IUS SOLI/ Blangiardo: c’è già, basta solo migliorarlo
E’ polemica sullo ius soli, ma il diritto di cittadinanza per i figli di coppie straniere nate in Italia è già garantito e lo si applica più che in altri Paesi europei. GIAN CARLO BLANGIARDO

Il 5 febbraio di quest’anno la legge 91/1992 “Nuove norme sulla cittadinanza” compie un quarto di secolo. È sopravvissuta, anche se non si sa per quanto ancora, tra mille polemiche. Era frutto d’altri tempi. Era l’espressione di un popolo che, essendo stato tradizionalmente di emigranti, salvaguardava il “patto di sangue” con la propria stirpe. E’ la norma che nega ai bambini che hanno avuto la disavventura di nascere da genitori stranieri — quand’anche venuti alla luce entro i confini del Bel Paese — la soddisfazione di possedere un passaporto (italiano) diverso da quello di mamma e papà.
Sì, perché la “sciagurata” legge assoggetta sorprendentemente il destino e lo status dei bambini a quello dei loro genitori. Al punto da stabilire persino che “I figli minori di chi acquista o riacquista la cittadinanza italiana, se convivono con esso, acquistano la cittadinanza italiana, ma, divenuti maggiorenni, possono rinunciarvi” (art.14). Sorpresa! E pensare che serpeggia la generale convinzione che il destino di ogni minore straniero sia quello di restare tale inesorabilmente sino al 18esimo compleanno (se nato in Italia) o sino a che (se immigrato da piccolo) non avvierà egli stesso, quando maggiorenne, la procedura per la propria “naturalizzazione”.
L’idea che ci sia una terza via, quella della “trasmissione della cittadinanza ai figli” da parte di un genitore divenuto italiano è una possibilità che spesso si ignora e che, più o meno colpevolmente, si tende a non divulgare.

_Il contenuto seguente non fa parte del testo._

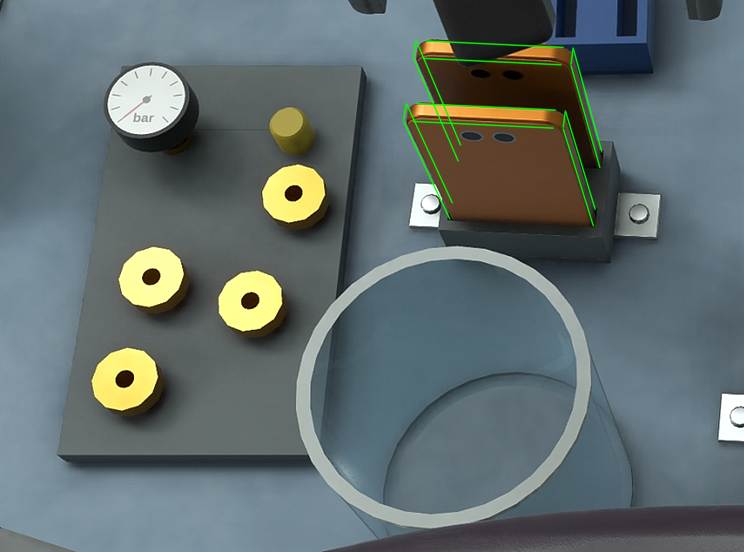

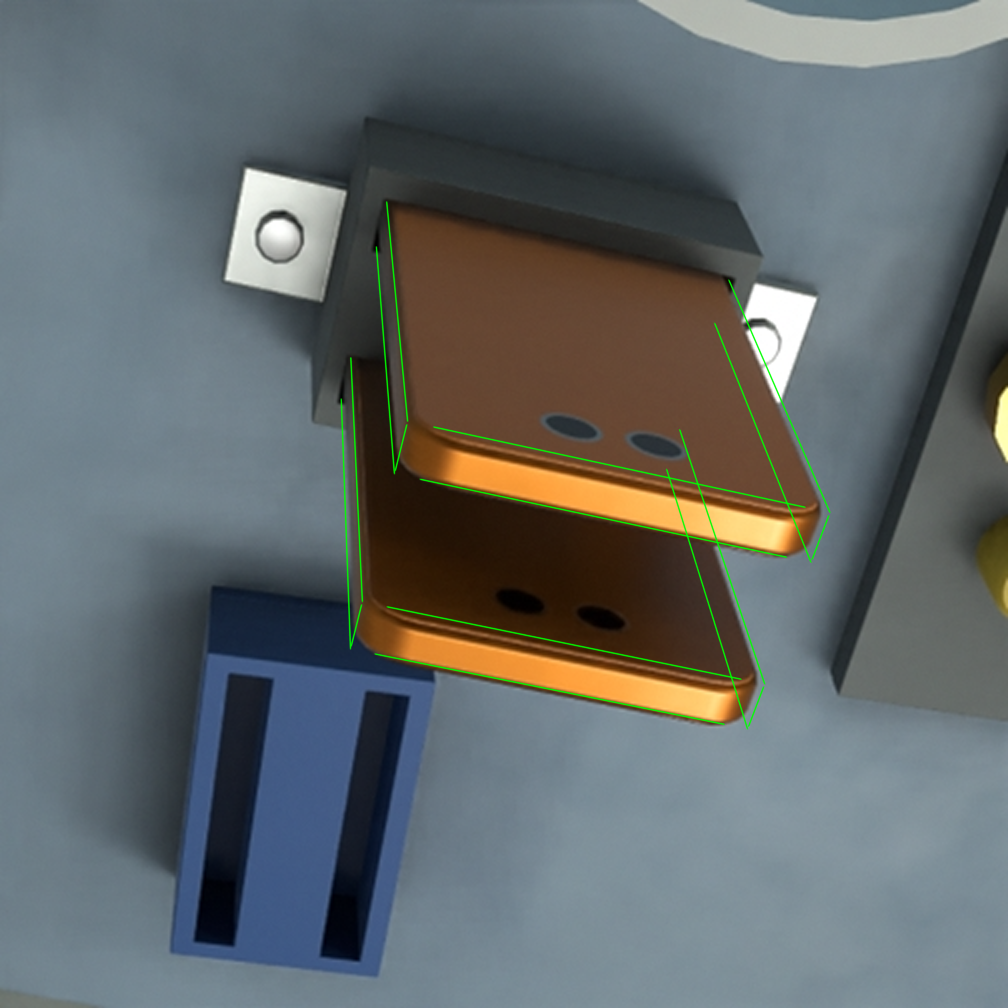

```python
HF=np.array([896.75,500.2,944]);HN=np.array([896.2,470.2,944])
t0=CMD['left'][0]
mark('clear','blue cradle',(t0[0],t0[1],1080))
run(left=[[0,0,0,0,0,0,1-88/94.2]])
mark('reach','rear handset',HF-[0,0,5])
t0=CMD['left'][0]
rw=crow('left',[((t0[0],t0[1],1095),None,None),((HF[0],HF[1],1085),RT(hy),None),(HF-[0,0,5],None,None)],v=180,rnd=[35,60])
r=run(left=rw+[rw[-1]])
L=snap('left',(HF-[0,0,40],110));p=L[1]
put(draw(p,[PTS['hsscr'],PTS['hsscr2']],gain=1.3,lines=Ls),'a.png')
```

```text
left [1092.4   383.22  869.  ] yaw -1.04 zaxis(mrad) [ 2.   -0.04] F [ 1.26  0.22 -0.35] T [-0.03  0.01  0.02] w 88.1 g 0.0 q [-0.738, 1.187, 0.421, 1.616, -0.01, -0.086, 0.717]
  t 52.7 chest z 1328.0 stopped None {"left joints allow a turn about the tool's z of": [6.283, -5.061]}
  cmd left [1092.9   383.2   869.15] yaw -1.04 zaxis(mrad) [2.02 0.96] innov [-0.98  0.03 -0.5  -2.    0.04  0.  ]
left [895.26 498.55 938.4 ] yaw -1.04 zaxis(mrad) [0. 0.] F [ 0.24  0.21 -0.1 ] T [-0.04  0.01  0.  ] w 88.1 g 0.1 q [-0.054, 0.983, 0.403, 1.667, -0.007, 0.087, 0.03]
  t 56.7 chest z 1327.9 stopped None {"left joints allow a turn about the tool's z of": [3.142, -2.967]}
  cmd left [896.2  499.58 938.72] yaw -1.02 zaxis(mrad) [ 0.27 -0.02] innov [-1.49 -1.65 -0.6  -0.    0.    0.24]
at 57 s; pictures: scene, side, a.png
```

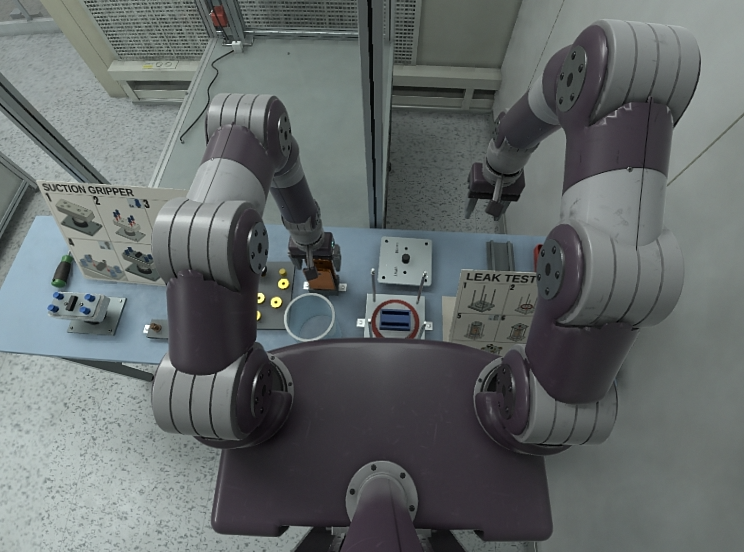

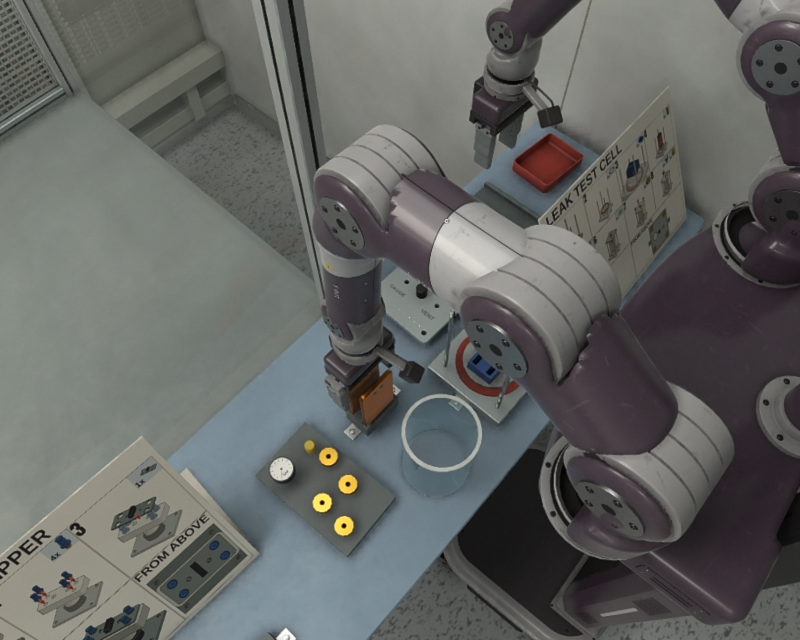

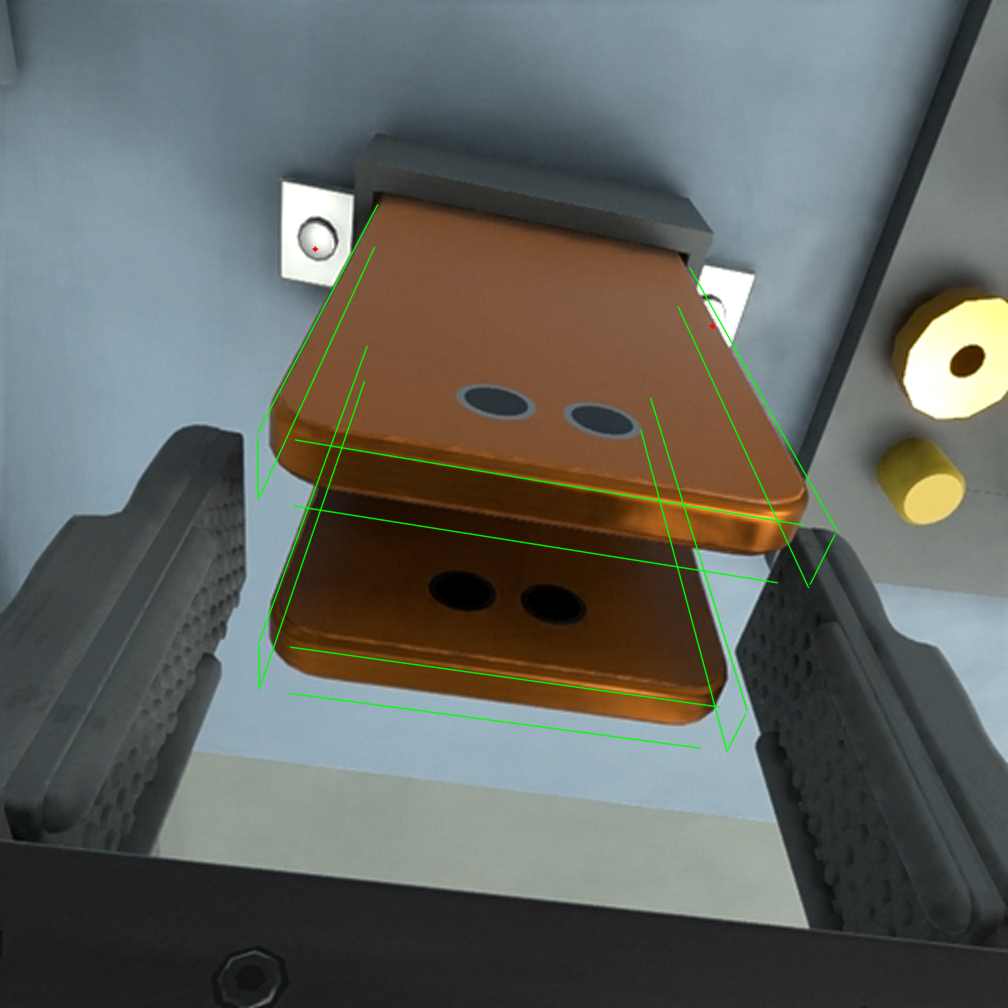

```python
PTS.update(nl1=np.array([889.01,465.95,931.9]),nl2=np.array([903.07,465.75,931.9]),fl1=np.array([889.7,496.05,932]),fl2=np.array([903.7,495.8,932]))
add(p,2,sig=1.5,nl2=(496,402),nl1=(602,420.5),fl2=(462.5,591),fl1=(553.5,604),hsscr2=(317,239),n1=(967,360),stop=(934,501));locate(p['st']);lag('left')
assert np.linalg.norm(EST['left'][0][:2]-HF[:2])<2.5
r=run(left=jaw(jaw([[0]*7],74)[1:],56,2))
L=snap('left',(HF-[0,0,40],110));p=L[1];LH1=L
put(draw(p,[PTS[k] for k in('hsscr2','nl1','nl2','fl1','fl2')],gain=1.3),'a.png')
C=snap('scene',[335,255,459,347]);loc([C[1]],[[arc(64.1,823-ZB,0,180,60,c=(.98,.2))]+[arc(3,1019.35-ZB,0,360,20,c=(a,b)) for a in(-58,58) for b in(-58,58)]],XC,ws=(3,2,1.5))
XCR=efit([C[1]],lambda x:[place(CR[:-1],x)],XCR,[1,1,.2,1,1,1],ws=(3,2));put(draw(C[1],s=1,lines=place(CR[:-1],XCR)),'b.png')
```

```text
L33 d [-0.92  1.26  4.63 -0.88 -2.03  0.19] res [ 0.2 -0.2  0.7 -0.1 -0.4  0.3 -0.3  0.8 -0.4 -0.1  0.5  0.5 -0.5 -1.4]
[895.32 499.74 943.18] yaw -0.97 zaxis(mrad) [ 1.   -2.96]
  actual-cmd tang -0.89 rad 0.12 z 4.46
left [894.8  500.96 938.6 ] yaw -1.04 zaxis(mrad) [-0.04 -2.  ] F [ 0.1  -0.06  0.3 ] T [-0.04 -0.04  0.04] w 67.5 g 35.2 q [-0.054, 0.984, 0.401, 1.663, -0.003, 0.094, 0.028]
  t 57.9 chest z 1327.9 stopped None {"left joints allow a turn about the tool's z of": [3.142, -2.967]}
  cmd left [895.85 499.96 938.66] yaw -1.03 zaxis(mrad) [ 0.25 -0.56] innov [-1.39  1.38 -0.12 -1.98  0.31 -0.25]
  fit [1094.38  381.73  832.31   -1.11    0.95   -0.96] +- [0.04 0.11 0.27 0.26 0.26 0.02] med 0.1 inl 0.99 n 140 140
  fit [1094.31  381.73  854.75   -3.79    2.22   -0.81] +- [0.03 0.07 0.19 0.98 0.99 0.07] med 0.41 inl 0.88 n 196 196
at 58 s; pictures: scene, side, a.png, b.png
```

Eppure in tal senso, la tanto vituperata legge 91/1992 non ha mancato di dare copiosi frutti. Nell’anno 2014 sono state ben 45.744 le acquisizioni di cittadinanza “per trasmissione” ai sensi dell’articolo 14 (Istat, 2016). Stiamo parlando di un terzo dei circa 130mila stranieri che in quello stesso anno sono divenuti italiani. Con buona pace dei detrattori di quella “brutta legge” che, evocando logiche di unità familiare, ha posizionato nel 2014 — dato confrontabile più recente — l’Italia al secondo posto nell’Ue, preceduta solo dalla Spagna, per numero di concessioni di cittadinanza (Eurostat, 2017). Con qualche migliaio di nuovi cittadini in più rispetto al Regno Unito e sopravanzando del 15-20 per cento Germania e a Francia. Una legge che, dulcis in fundo, ha poi prodotto nel 2015 qualcosa come 178mila concessioni di cittadinanza di cui il 37 per cento ha riguardato minorenni.
Ciò premesso, non è che mentre stiamo qui a discutere (o si ricomincia a discutere) su Jus soli e Jus sanguinis la realtà del mondo che cambia — a norme immutate — rischia di sorpassarci?
In un Paese che vive una profonda crisi della natalità, in cui gli stessi bambini stranieri — i potenziali beneficiari dello Jus soli — sono andati via via diminuendo negli ultimi tre anni, forse la vecchia legge basata sul sano principio di uno status di origine familiare non è poi così da rottamare. Facciamole pure un tagliando — se proprio piace la così detta variante dello Jus culturae — ma evitiamo di ricominciare con dibattiti e battaglie per cambiare un mondo che già cambia di suo.